Abu Shadi è un professore sessantacinquenne in pensione che vive a Nazareth con la figlia Amal, prossima al matrimonio. Suo figlio Shadi, invece, si è trasferito da tempo a Roma, dove lavora come architetto, ma è costretto a tornare a casa per rispettare la tradizione palestinese del wajib, che impone ai maschi della famiglia di consegnare personalmente gli inviti della cerimonia nuziale. Tra una visita e l’altra, percorrendo una Nazareth consunta a bordo della loro vecchia Volvo, le vecchie tensioni tra padre e figlio tornano a galla in un intenso duello tra due differenti visioni della vita.
Rancori, paure, scontri, riflessioni, ricordi di famiglia tracciano la geografia di una città piegata e divisa, la cui storia si riflette negli sguardi e nei cuori di due uomini, un padre ed un figlio. E’ questo che racconta il bellissimo film della regista Annemarie Jacir, Wajib – Invito al matrimonio, un kammerspiel che si mescola al road movie e che contrappone, e al contempo riavvicina, un padre ed un figlio palestinesi mentre percorrono una città ferita, tra montagne di plastica ed immondizia.
Nazareth è infatti la terza e non meno importante protagonista del film, di cui la regista mette in evidenza ogni contraddizione, attraverso il confronto fra due generazioni che rispecchiano due modi opposti di essere palestinese.
Se il padre rappresenta, infatti, la sottomissione allo Stato d’Israele e la necessità del compromesso per continuare a vivere nella propria terra, il figlio ha preferito la libertà dell’esilio e giudica da lontano, quasi su un piedistallo, la situazione del suo Paese. Il primo non è ancora riuscito ad accettare che il figlio se ne sia andato definitivamente, preferendo raccontare a parenti ed amici che un giorno ritornerà e sposerà una ragazza del posto; il secondo rimprovera al padre la sua rassegnazione e la sua remissività.
Nelle dispute tra queste due figure, ancorate alla bruciante realtà della propria terra, risuona tutta la complessità di una città difficile da vivere ma altrettanto da abbandonare. E nonostante la crescente tensione, che rischia più volte di esplodere in uno scontro feroce, in realtà sempre scongiurato, padre e figlio si ritroveranno uniti a condividere l’emozione di vedere la loro Amal affacciarsi a una vita nuova o a ricordare, attraverso una canzone, episodi felici della loro giovinezza. Perché, così come il wajib rappresenta la tradizione ed il legame inscindibile con le proprie origini, anche padre e figlio restano legati da un filo che nessuna distanza potrà mai a spezzare.

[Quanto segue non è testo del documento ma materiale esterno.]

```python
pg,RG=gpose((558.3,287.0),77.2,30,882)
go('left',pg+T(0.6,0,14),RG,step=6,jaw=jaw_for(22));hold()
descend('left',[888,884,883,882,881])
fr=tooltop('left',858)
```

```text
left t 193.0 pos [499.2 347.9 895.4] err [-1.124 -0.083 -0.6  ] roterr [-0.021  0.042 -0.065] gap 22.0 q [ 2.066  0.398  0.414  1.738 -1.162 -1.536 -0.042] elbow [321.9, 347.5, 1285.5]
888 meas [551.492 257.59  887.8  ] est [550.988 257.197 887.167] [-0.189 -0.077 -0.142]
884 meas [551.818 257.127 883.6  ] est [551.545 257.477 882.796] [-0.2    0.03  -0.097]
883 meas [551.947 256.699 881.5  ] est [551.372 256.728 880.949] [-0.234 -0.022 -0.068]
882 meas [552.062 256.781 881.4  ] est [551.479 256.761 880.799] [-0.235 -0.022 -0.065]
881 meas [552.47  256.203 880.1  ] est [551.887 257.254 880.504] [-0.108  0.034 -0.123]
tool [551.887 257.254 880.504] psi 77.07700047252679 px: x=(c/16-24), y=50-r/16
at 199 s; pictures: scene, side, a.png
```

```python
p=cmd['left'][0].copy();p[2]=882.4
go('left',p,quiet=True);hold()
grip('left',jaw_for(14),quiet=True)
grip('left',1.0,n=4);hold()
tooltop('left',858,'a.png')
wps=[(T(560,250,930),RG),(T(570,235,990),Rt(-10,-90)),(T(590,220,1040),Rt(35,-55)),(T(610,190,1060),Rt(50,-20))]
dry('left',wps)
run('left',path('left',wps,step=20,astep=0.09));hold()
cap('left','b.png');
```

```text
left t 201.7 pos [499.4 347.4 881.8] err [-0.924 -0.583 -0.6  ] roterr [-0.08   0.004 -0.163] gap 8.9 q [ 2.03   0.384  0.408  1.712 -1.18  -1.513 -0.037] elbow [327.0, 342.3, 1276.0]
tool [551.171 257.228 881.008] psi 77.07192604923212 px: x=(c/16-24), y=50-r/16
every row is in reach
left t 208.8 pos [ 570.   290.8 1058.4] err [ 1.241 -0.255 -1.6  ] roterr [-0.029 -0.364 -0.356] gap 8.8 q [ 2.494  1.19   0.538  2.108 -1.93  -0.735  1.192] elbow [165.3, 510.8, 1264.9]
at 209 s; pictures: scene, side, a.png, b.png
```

Annemarie Jacir lascia volutamente sullo sfondo i temi più spiccatamente politici e sociali, concentrandosi sull’umanità dei personaggi e sul loro percorso emotivo e identitario; smorza, inoltre, attraverso uno humor delicato e intelligente, i momenti più fortemente drammatici, imprimendo al racconto l’autenticità e l’imprevedibilità della vita.
Wajib è un ritratto sincero, toccante, scevro da qualsiasi giudizio: un autentico gioiello di soavità ed equilibrio narrativi, che brilla per le straordinarie interpretazioni di Mohammad Bakri e Saleh Bakri, padre e figlio anche nella vita. Presentato in concorso, e premiato, al Festival di Locarno 2017, il film è stato selezionato per rappresentare la Palestina agli Oscar 2018 e poi ingiustamente non entrato nella lista dei candidati.